Jesus Valencia
GARA
Para repudiar la xenofobia y el racismo, se celebró una marcha entre Hendaia e Irun que yo daría en llamar de la extranjeridad; la marcha evidenció que todos los vascos somos foráneos en alguna de las orillas del Bidasoa y que los migrantes lo son en ambas
En la maleta de todo emigrante, por pequeña que sea, siempre hay espacio para un sueño ineludible: cómo adaptarse a la nueva situación sin perder la identidad originaria. Reto nada fácil que admite muchas y variadas concreciones.

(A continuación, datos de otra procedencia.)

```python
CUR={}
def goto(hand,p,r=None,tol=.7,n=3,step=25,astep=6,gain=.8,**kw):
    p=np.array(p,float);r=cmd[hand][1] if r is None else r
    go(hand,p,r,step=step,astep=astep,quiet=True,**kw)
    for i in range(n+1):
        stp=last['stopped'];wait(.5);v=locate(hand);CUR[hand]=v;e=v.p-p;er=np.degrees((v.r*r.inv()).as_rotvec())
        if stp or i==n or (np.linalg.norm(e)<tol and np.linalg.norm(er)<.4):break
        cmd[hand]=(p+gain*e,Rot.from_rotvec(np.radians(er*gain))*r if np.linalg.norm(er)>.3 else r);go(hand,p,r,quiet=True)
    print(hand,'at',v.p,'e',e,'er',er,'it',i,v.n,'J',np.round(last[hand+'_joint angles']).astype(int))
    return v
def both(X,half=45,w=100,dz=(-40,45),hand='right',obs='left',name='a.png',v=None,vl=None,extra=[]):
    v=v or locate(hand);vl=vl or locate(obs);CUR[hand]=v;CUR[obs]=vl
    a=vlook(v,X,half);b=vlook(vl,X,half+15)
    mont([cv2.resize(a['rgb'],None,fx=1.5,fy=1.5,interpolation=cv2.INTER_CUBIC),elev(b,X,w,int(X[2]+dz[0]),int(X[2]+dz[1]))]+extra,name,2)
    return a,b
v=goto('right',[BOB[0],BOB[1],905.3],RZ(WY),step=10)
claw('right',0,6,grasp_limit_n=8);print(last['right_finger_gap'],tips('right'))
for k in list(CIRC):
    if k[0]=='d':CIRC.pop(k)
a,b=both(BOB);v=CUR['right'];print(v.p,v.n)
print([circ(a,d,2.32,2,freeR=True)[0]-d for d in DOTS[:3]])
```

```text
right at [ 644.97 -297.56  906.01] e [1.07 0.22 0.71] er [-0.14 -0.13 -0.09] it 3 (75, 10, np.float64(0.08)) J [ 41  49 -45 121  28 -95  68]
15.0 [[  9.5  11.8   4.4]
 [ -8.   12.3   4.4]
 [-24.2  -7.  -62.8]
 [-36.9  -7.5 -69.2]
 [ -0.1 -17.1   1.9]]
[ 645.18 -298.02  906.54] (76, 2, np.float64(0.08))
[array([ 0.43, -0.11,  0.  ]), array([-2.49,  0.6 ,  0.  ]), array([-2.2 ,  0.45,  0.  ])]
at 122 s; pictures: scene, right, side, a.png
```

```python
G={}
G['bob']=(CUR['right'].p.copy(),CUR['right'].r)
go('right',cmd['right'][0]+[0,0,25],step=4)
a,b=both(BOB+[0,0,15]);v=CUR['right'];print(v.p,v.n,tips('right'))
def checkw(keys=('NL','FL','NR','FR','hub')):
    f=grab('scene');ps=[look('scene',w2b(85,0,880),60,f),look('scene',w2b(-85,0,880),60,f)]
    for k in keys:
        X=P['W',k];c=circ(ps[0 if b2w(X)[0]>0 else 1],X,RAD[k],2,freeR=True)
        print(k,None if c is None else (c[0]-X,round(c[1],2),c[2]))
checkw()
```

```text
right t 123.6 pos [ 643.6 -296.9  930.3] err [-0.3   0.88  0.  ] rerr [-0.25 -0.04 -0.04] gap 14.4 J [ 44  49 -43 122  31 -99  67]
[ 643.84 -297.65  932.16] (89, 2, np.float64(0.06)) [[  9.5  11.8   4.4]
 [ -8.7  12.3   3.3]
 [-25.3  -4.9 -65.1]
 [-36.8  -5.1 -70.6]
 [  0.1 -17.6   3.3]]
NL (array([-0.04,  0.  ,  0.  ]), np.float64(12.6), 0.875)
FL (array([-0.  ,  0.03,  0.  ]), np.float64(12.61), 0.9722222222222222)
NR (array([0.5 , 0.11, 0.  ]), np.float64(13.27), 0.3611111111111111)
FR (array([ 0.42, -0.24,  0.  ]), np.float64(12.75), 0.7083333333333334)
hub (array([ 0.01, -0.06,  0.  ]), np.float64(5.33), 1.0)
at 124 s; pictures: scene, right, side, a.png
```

Una -frecuente y bastante peligrosa- es la de cobijarse en el clan. Espacio para encontrarse con paisanos, rememorar costumbres, festejar efemérides. Reservorio de ancestros con el riesgo de convertirse en búnker si no se abre a reivindicaciones populares. Los reductos folkloristas y asépticos suelen ser piezas muy apreciadas por los cazadores de votos; políticos que ofrecen la ceca y la meca a cambio de fidelidades y servidumbres. Si -por desgracia- se llega a ese punto, el colectivo migrante se convierte en peón de sus interesados benefactores. Las «casas regionales» han sido utilizadas muchas veces como arietes del españolismo en el territorio hostil de los vascos. Tampoco las «euskal etxeas» se han visto libres de este sarpullido: han gozado de abundantes subvenciones oficiales a condición de cultivar un «sano regionalismo» vaciado de anhelos soberanistas y transformadores.
Hay otras formas de vivir la migración y de propiciar el encuentro bastante más enriquecedoras. Confieso que he aprendido mucho de migrantes o de hijos de éstos, abnegados peleadores en Euskal Herria a favor de la justicia. El pasado 20 de marzo hubo una iniciativa que mereció escasa atención pese a estar cargada de contenido: para repudiar la xenofobia y el racismo, se celebró una marcha entre Hendaia e Irun que yo daría en llamar de la extranjeridad; la marcha evidenció que todos los vascos somos foráneos en alguna de las orillas del Bidasoa y que los migrantes lo son en ambas. Marcha calculadamente provocadora que se propuso borrar fronteras dando por hecho que Ipar y Hego Euskal Herria son una misma realidad nacional. Marcha integradora que congregó a un amplio espectro de activistas pertenecientes a pueblos muy diferentes.
Emigrantes y vascos se fundieron en un solo caminar plagado de reivindicaciones. Los autóctonos hicieron suyas las quejas contra los estados y sus leyes que denunciaban los emigrantes. Estos asumieron las reivindicaciones de un pueblo al que también se le niega la identidad y capacidad de decisión; su apuesta por Euskal Herria, perseguida y vapuleada, es un gesto ejemplar de internacionalismo solidario. Unos y otros -¡gozosa fraternidad de los oprimidos!- se proclamaron enemigos del capitalismo criminal, causante a un tiempo de su emigración y de nuestro sometimiento. En aquella caminata, vigorosa y alegre, no aparecieron los rastreros busca-votos. Ni puñetera falta que hacían.
Se me antoja que aquella marcha constituyó una evocación del pasado y una propuesta de futuro. En ella se resumía la experiencia vital de otros muchos migrantes que fueron bien recibidos en nuestro pueblo y que se entregaron a él con pasión de amantes. Por otro lado, intuyo que aquella mañana se escribió (¡ojalá el futuro lo confirme!) un manual de buenas prácticas. Días más tarde, Victoria Mendoza -mexicana y vasca- reseñaba un hecho alentador: «El Aberri Eguna tuvo color migrante».